L’Europe a beaucoup à envier aux Etats-Unis en terme d’infrastructures surtout. Je ne parle pas des équipes du gratin européen, mais par exemple, les clubs du milieu de tableau en Ligue 1, sont très loin des infrastructures des clubs américains. Ce que je recherchais, je l’ai trouvé aux Etats-Unis.

« Je veux gagner un titre avec les Red Bulls »

– Tu rentres dans ta septième année sur le continent américain, où tu es devenu un joueur majeur de la MLS. Aimerais-tu revenir, tout de même dans le championnat de France ou en Europe? Penses-tu finir ta carrière aux Etats-Unis?

Aujourd’hui j’ai trente ans, je me sens très bien, j’ai joué tous les matchs la saison dernière. On verra bien ce qui peut se passer dans le futur, mais actuellement, je suis à 100% dans mon club et ma saison. Ici, la vie est magnifique et j’aimerais vraiment gagner un titre à New York. Pour que je parte du plus grand club de la MLS, il faudra vraiment que ça soit une offre qui ne puisse pas se refuser.

– Quels sont les coéquipiers qui t’ont le plus impressionné depuis le début de ta carrière? Quels sont les adversaires qui t’ont donné le plus de mal?

En Europe, j’ai affronté des grands joueurs, mais cela s’est toujours bien passé, que ça soit face à Hulk ou Angel Di Maria par exemple. En MLS, les matchs face à Didier Drogba ou Thierry Henry n’étaient jamais faciles. C’est difficile aussi contre des joueurs comme Sebastian Giovinco, qui sont petits et qui vont vite.

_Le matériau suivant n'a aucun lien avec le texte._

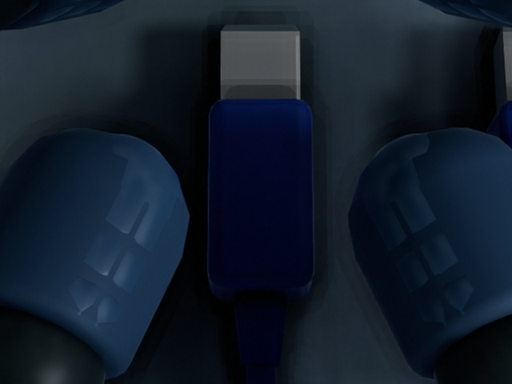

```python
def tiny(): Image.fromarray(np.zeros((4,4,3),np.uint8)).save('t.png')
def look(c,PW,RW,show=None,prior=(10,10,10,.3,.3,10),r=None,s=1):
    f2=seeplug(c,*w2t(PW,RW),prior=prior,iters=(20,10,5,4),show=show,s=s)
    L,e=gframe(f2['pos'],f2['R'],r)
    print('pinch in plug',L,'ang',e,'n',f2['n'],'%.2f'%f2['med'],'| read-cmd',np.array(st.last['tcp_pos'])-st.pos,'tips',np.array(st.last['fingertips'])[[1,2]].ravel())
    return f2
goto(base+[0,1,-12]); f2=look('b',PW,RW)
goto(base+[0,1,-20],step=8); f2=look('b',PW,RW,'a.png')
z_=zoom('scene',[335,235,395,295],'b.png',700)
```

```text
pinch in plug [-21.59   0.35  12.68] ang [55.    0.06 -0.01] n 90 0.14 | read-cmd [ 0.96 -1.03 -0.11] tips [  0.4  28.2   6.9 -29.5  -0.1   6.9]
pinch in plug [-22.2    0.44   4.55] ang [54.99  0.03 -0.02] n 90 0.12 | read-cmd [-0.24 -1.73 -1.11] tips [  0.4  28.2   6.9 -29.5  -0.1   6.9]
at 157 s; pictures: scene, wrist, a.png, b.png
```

Au niveau des coéquipiers, à Majorque, Ariel Ibagaza était impressionnant, il y avait Diego Tristan aussi qui avait une efficacité redoutable. Durant le match des étoiles, j’apprenais énormément de Thierry Henry. S’entrainer avec un joueur comme lui, t’apprends énormément de choses. J’aurais adoré jouer avec lui à New York, malheureusement, je suis arrivé un an trop tard. Bien entendu, il y a aussi Kaka. Il ne parle pas beaucoup, mais c’était un leader dans sa personnalité. Sa façon d’être est exemplaire, il ne s’énerve quasiment jamais.

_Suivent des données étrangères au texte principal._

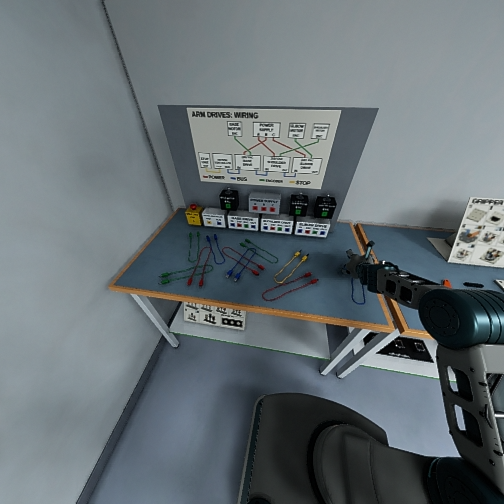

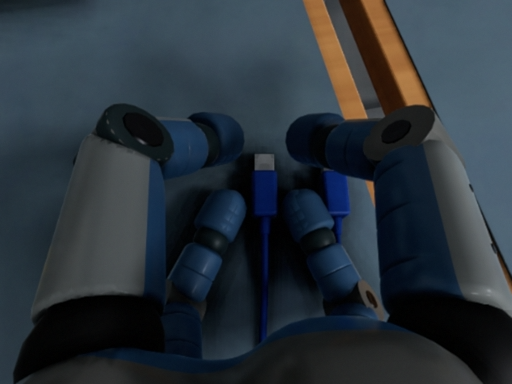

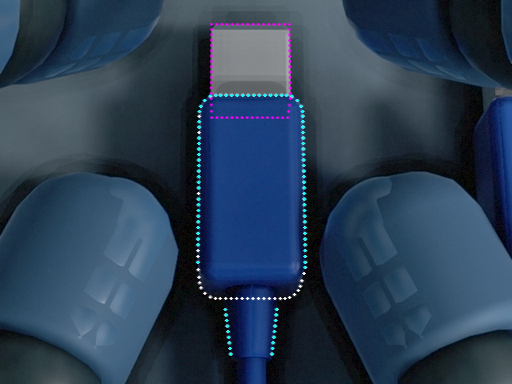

– Quels sont tes meilleurs amis dans le football?

Julio Cesar que j’ai rencontré à Kansas City et qui a évolué au Real Madrid. C’est lui qui m’a fait rencontré ma femme. Il y a aussi Ronald Zubar, avec qui j’ai peu joué, mais je le considère comme un bon ami.

– Quels sont les joueurs les plus blagueurs avec qui tu as joué?

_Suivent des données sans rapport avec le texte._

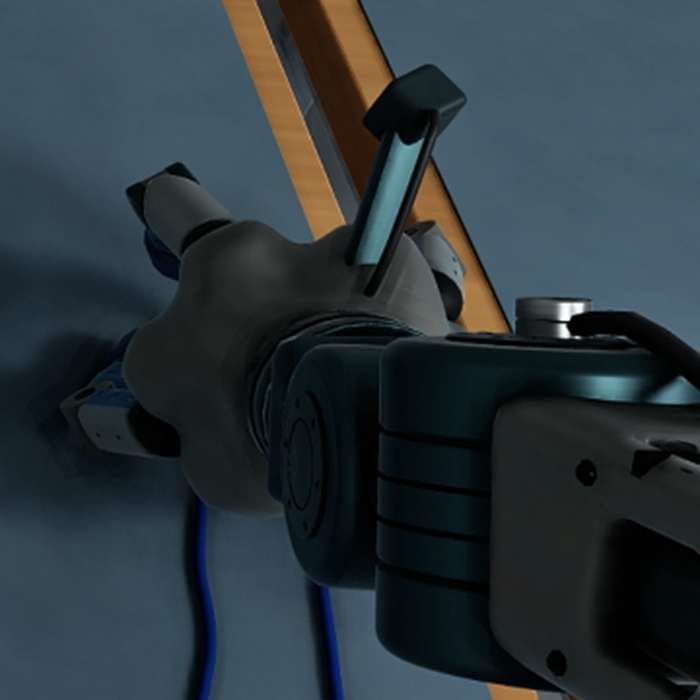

Thierry Henry est très marrant. Chaque fois que nous nous sommes croisés pour le match des étoiles, il m’a fait mourir de rire. En plus c’est un chambreur hors du commun.

– Un dernier mot pour les lecteurs du Blog de Jayjay?

Regardez plus la MLS, c’est une ligue très intéressante. L’image en France de la MLS est mauvaise et c’est un tort, car le niveau est assez proche des équipes de milieu de tableau de la Ligue 1.